The Citizens Clean Elections Commission decertified a Senate candidate after finding that dozens of his $5 contribution forms had been allegedly forged.
The commission voted at its May 20 meeting to decertify Robert Green and fine him $20,000. Green is seeking the Republican nomination for the LD7 Senate seat.
Green, a business development director for a telecommunications company, is no longer eligible for Clean Elections funding, but said he plans to continue his campaign as a privately funded candidate.
Green acknowledged that the disqualified forms were collected “improperly,” but said they were collected by a campaign volunteer who contacted him through the website Craigslist. He said the volunteer stopped contacting him after about three weeks of work, and he did not keep her name or phone number. Green said he does not know where the volunteer got the $5 contributions that were turned in with the disqualified forms.
“I did have a volunteer gather forms that, it appears, were done incorrectly,” Green said. “And unfortunately, in my naiveté, I put my signature on those forms.”
Green’s decertification came after the Maricopa County Recorder’s Office determined that two of the 12 signatures taken as a random sample were invalid. The recorder’s office ultimately rejected 136 of Green’s 265 $5 contributions. The Arizona Secretary of State’s Office contracted with Affiliated Forensic Laboratory, an independent company with expertise in handwriting and signature analysis, and the lab determined that the questionable signatures were probably written by one to three people.
The CCEC hired The Drake Group, a private firm, to contact the signatories listed on the 136 forms. According to a report written by CCEC Executive Director Todd Lang, 62 said they did not sign the forms or contribute to Green’s campaign, while another 53 could not be contacted. Twenty-one of the rejected forms were found to be valid.
Michael Becker, voter education manager for the CCEC, said the incident demonstrated that the system for verifying $5 contributions worked.

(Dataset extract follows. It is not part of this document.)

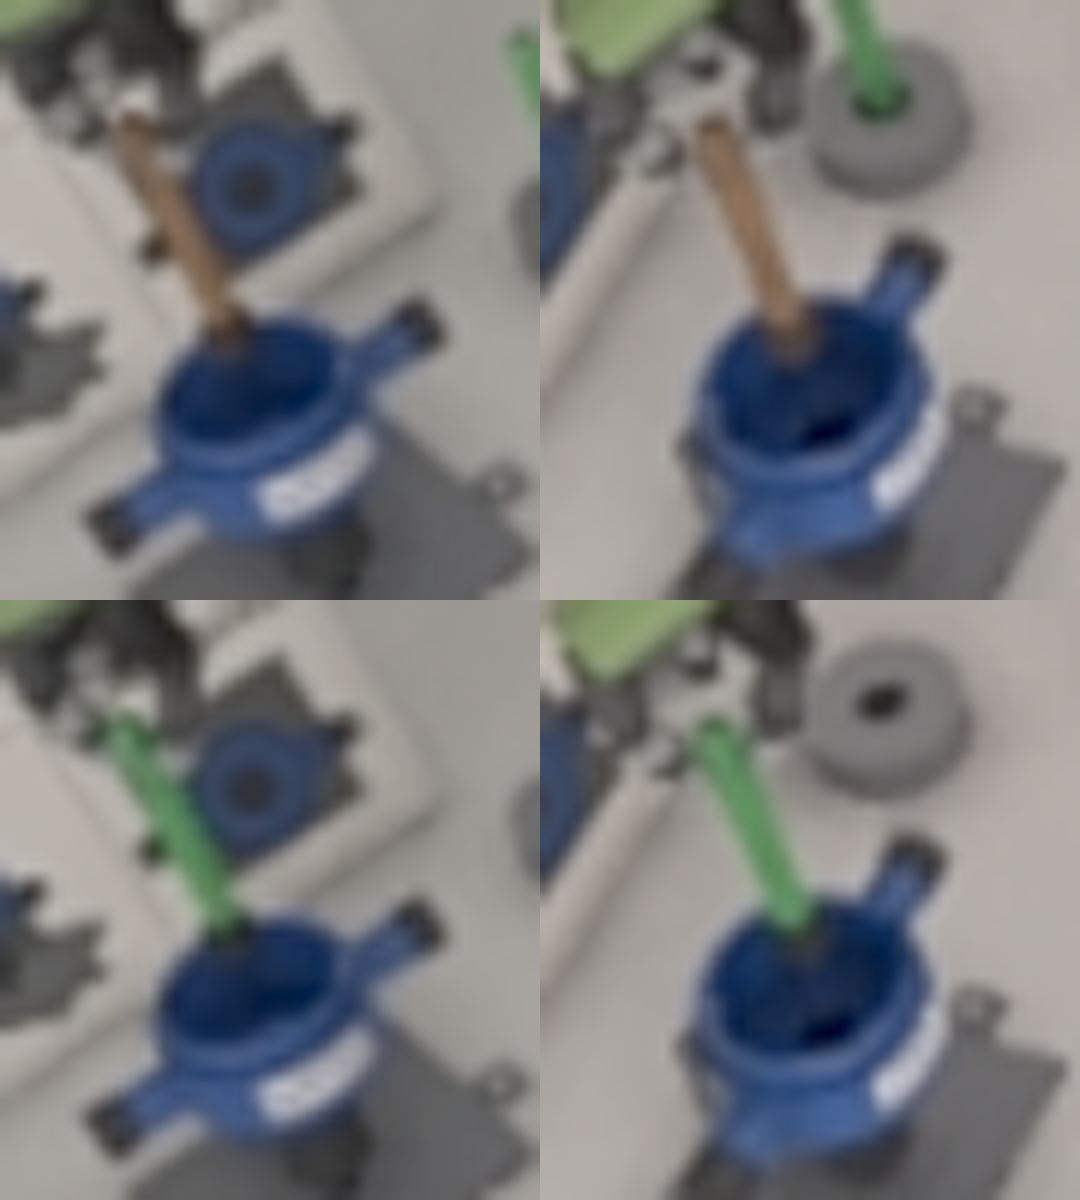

“It was able to catch the questionable forms before any funding was given to the gentleman or anything like that. So the process worked the way it should,” Becker said.
Green said he does not have the money to pay the $20,000 fine, and said he may appeal the decertification. Becker said Green has until June 3 to appeal the decision to an administrative law judge.
“They seem to be going after me with a lot of gusto throughout the whole process,” Green said.
Lang recommended that Green face the maximum fine of $31,000 – $500 for each invalid signature – but the commission reduced that amount. Lang said the CCEC will likely refer the case to the Attorney General’s Office.